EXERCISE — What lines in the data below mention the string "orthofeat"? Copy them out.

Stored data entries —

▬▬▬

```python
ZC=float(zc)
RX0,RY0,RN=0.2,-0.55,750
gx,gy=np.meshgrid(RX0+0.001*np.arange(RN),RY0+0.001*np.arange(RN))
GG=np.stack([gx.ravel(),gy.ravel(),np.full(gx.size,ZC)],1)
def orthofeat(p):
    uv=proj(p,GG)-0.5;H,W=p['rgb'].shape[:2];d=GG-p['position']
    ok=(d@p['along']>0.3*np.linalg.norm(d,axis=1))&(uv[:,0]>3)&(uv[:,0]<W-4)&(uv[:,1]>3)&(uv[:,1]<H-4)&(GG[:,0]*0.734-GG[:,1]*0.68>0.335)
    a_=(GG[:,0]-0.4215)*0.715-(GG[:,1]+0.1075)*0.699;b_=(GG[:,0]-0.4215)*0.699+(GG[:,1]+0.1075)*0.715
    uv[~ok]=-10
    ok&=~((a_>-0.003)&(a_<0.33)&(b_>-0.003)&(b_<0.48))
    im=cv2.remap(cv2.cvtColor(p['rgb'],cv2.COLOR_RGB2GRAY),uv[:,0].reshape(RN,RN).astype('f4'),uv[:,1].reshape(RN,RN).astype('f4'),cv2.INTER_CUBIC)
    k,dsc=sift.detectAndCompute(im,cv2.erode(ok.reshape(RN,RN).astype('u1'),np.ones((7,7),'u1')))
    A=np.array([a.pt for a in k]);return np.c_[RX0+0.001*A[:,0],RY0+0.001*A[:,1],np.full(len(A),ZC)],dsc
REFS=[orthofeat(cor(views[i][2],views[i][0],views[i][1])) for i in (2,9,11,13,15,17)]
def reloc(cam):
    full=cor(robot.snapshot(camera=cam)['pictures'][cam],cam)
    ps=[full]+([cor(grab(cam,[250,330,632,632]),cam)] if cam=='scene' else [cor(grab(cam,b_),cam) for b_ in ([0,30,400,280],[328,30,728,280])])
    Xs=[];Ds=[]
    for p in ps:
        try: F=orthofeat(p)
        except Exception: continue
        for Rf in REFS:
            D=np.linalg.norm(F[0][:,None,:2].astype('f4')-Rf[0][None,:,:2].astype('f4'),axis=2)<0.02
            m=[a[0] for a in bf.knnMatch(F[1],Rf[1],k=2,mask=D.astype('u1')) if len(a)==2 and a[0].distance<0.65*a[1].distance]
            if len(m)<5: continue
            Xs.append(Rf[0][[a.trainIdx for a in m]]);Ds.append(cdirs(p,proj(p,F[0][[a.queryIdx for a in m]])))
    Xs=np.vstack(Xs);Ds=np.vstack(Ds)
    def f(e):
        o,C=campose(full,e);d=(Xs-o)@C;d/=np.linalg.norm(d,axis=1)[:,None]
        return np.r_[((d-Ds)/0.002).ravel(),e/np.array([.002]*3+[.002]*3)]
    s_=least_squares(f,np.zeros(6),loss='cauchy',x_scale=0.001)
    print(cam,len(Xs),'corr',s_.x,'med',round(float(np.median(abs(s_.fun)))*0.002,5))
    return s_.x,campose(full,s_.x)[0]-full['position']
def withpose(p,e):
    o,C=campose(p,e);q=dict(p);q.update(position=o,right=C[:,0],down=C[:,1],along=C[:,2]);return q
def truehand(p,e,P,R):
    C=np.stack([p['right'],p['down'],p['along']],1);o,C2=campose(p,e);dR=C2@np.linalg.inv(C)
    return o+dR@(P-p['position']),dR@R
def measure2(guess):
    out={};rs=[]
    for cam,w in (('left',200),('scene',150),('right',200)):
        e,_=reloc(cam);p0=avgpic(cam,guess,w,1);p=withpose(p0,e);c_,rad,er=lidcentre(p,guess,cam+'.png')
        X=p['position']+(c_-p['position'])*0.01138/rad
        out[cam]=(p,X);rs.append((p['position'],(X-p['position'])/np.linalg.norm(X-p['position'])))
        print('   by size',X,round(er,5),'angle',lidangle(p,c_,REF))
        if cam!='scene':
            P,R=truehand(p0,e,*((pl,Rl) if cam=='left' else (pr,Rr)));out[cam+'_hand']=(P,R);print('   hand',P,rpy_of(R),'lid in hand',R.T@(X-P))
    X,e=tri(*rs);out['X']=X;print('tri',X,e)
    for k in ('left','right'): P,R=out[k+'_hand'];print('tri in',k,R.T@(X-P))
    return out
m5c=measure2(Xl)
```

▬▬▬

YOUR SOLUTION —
def orthofeat(p):
REFS=[orthofeat(cor(views[i][2],views[i][0],views[i][1])) for i in (2,9,11,13,15,17)]
        try: F=orthofeat(p)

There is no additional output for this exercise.